Lucunya lagi sikap PSI tersebut didukung oleh komisioner Komnas Perempuan Imam Nahe'i dengan mengatakan poligami bukan ajaran islam, imam Nahe’i bahkan menyebut bahwa poligami adalah kekerasan terhadap perempuan.  (detik.com 15 -12-2018).
Menyatakan Poligami bukan ajaran islam adalah hal yang menyesatkan sebab nabi Muhammad SAW juga melakukan praktik poligami.
Menanggai hal tersebut, Sekretaris Jenderal Majelis Ulama Indonesia (MUI) Pusat, Anwar Abbas menyampaikan bahwa bila ada yang mengatakan “poligami bukan ajaran Islam” jelas tidak berdasar dan menyesatkan (hidayatullah.com, 17/12/2018).
Hal senada juga disampaikan oleh Sekretaris Jenderal Pengurus Besar Nahdlatul Ulama (PBNU), Ahmad Helmy Faishal Zaini, yang menyatakan Komnas Perempuan harus bisa membedakan antara ajaran Islam di satu sisi dengan kasus perilaku menyimpang dalam praktik poligami di sisi yang lain.
Tanggapan serupa juga muncul dari Abdul Mu’ti selaku Sekretaris Umum Pimpinan Pusat Muhammadiyah juga mengatakan bahwa Islam tidak melarang dan tidak menganjurkan poligami. (hidayatullah.com, 17/12/2018).
Adalah hal yang lancang bila mengatakan poligami bukan ajaran Islam padahal statement tersebut tak seharusnya keluar dari partai atau komisi perempuan untuk menghukumi syariat dalam agama Islam.
MUI dan organisasi Islam saja tak pernah melarang praktek poligami, PSI seolah menjadi pahlawan kesiangan dengan menyatakan menolak praktik poligami.
Mendulang Suara Dengan Segala Cara
PSI dengan mengeksploitasi ketakutan dan kekuatiran perempuan dan menempatkannya sebagai “korban” seakan ingin memperjuangkan hak perempuan dengan menolak poligami.
Bahkan kemudian viral video yang dibuat oleh salah seorang kader PSI yang juga seorang publik figur, Giring Mahesa, tentang menolak praktik poligami dengan dalih melindungi perempuan dan anak sejatinya hanya kedok semata untuk menghimpun dukungan suara partai menjelang pemilu serentak 2019.

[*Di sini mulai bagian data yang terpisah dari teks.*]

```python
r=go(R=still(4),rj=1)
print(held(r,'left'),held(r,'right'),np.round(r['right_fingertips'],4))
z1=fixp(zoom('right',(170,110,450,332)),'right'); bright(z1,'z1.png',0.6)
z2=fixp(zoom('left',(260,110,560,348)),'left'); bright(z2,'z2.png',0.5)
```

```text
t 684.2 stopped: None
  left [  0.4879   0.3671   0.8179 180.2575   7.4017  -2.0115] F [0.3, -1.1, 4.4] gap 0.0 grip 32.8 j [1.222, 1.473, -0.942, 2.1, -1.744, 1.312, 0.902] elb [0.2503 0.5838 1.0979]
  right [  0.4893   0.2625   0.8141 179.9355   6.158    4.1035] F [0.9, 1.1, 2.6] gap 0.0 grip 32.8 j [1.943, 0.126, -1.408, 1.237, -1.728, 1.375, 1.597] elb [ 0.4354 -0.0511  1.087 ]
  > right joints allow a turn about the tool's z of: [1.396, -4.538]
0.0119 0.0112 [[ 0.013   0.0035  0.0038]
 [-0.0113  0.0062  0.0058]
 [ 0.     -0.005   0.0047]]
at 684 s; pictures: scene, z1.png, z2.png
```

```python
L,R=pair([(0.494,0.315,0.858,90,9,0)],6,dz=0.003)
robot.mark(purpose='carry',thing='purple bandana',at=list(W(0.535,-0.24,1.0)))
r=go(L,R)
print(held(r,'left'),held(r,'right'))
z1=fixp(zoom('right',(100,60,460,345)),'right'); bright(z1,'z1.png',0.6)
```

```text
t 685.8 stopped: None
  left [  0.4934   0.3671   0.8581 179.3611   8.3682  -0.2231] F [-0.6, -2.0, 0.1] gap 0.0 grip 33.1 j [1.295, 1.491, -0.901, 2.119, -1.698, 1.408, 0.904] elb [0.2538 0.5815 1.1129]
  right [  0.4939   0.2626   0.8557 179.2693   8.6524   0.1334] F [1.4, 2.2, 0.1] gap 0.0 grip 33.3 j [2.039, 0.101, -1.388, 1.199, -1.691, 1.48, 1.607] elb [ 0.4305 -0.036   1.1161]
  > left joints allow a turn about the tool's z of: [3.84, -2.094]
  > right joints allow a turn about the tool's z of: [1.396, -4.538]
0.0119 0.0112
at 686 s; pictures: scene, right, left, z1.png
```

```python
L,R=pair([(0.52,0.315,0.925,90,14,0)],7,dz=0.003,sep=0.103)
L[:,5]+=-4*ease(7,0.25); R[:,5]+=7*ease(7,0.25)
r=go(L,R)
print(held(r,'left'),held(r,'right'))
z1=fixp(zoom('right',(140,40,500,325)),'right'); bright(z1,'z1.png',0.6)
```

Kejadian ini bukan pertama kali dilakukan oleh PSI, Grace Natalie berani mengatakan bahwa PSI tidak akan pernah mendukung perda syariah pada pidato peringatan ulang tahun PSI keempat di Tangerang (11/11/18),  Alasannya, perda-perda tersebut menimbulkan intoleransi, diskriminasi dan mereduksi hak warga negara.
Dengan begitu nampaklah PSI secara terang-terangan menyerang ide Islam dan ajarannya dengan menyebarkan ide sekuler  yakni mengkriminalisasikan poligami dan menyebarkan Islamphobia.
Hal ini bisa berdampak pada upaya melenyapkan hukum Islam yang tersisa dan masih diterapkan di Indonesia.
Harapannya mungkin dengan mewakili “suara hati” perempuan yang tak sudi dimadu akan mampu mendongkrak perolehan suara dari mereka. Benarkah? Kita lihat saja nanti, sebab kerja dakwah di tengah perempuan juga gencar yang telah mampu  membuka cara pikir kaum hawa terhadap syariat, termasuk syariat Poligami.
Mereka lebih khawatir dengan pergaulan bebas, prostitusi dan kawin kontrak, yang prakteknya merusak kehormatan para perempuan. Justru Poligami lebih memuliakan. Opini mana yang lebih kuat?
Islam Sebagai Solusi
Dan janganlah kamu mengatakan terhadap apa yang disebut-sebut oleh lidahmu secara dusta “ini halal dan ini haram”, untuk mengada-adakan kebohongan terhadap Allah. Sesungguhnya orang yang mengada-adakan kebohongan terhadap Allah tiadalah beruntung. (Itu adalah) kesenangan yang sedikit; dan bagi mereka adzab yang pedih. [an-Nahl /16 : 116-117]
Begitulah ketika pemikiran seorang yang sekuler maka tak heran bila ide yang disampaikan juga sekuler dan ketika umat telah dijaukan dari agamanya dengan ide bukan dari Islam maka kerusakan akan terjadi.
Islam adalah agama yang syamil dan kamil, syariat poligami bukanlah sebuah pilihan untuk manusia bisa menolaknya, sebab ia datang dari Allah dan sesuatu yang datang dari Allah pasti akan mendatangkan kemaslahatan.
Tahun-tahun ke depan, pertarungan pemikiran Islam dan Sekuler seolah semakin sengit.  Maka sungguh tak layak umat Islam mendukung rezim dan pendukungnya, yang jelas-jelas anti Islam.  Umat semakin rindu perubahan hakiki, ke arah Islam Kaffah.  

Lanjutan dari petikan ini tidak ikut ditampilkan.